Frequentemente escuto pessoas dizendo “Eu queria ser rica igual você, assim poderia viajar mais” ou “Eu queria ir para o lugar X, mas não tenho dinheiro para isso” ou “Quantos dias de férias você tem por ano?”. Eu também queria ser tão rica quanto as pessoas acham que eu sou e ter tantos dias de férias quanto elas acham que eu tenho, mas não é bem assim. Afinal, quanto custa viajar?

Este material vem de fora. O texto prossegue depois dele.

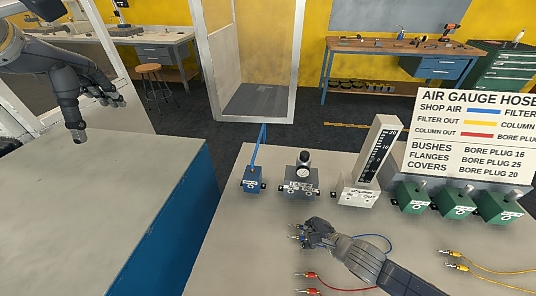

A resposta para essa pergunta é muito fácil. Uma viagem custa o quanto você quiser investir nela. E sim! Toda viagem é um investimento, é o que dizem por aí: viagem é a única coisa que você compra que te deixa mais rico. Mais rico em experiência, em cultura, em vivências, e por aí vai…

Nesse post aqui eu conto como passei 1 dia em Porto de Galinhas com R$50, neste valor está o transporte de ida e volta (saindo de Recife), os passeios e o almoço. São muitos fatores envolvidos no custo de uma viagem e há muitas formas de reduzir o orçamento para caber no seu bolso, seja ele do tamanho que for. Veja algumas dicas:

 

Quanto você quer investir?

O primeiro passo é você definir isso. Assim, vai ter mais parâmetros para tomar decisões e vai ter mais tempo para se planejar. Com o valor definido, corra atrás!

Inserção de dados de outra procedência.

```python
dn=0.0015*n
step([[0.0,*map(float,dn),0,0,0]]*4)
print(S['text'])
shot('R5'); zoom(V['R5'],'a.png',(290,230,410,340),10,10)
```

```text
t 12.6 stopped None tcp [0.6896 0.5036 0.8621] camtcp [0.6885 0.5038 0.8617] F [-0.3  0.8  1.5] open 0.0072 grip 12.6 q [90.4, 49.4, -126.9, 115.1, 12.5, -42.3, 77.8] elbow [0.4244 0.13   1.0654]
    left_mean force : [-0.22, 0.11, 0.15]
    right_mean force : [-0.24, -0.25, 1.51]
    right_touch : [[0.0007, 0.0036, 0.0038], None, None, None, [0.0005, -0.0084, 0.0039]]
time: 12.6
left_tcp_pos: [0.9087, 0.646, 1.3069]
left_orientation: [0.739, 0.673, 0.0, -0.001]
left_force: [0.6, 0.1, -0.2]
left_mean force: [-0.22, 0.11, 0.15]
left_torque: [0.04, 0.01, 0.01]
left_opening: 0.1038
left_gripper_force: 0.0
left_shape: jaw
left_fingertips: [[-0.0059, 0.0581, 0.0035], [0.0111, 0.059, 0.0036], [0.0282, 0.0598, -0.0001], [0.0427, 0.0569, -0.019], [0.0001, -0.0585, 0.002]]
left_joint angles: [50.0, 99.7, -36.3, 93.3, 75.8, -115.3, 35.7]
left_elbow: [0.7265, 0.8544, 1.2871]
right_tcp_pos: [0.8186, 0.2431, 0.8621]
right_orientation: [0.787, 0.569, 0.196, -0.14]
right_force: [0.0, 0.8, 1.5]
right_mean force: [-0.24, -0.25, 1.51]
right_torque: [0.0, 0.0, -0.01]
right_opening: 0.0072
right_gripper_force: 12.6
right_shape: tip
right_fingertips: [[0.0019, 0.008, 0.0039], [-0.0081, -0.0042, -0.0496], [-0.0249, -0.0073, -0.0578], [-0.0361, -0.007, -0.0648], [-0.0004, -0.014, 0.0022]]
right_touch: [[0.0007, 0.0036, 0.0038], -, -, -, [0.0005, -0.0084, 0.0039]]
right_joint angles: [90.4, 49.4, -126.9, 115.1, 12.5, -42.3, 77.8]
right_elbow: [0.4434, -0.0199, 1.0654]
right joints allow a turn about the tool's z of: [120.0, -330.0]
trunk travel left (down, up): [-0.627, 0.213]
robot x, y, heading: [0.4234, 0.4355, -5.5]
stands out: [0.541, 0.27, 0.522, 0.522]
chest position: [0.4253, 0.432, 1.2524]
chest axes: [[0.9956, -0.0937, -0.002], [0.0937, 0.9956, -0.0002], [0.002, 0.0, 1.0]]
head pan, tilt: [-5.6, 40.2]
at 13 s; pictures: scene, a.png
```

Se você já tem uma graninha guardada é mais fácil, mas se não tem chegou a hora de engordar o cofrinho. Guardar pouquinho por mês, trocar aquele jantar em restaurante pela cozinha de casa, a balada de toda semana virar uma vez por mês, vender aquele video-game que está parado no seu quarto e você não joga há meses ou até fazer chocolates para vender na faculdade, no trabalho e no dia dos namorados.

Para mais dicas de planejamento de viagem, leia este post aqui.

Dica: Tenha foco e estabeleça prazos!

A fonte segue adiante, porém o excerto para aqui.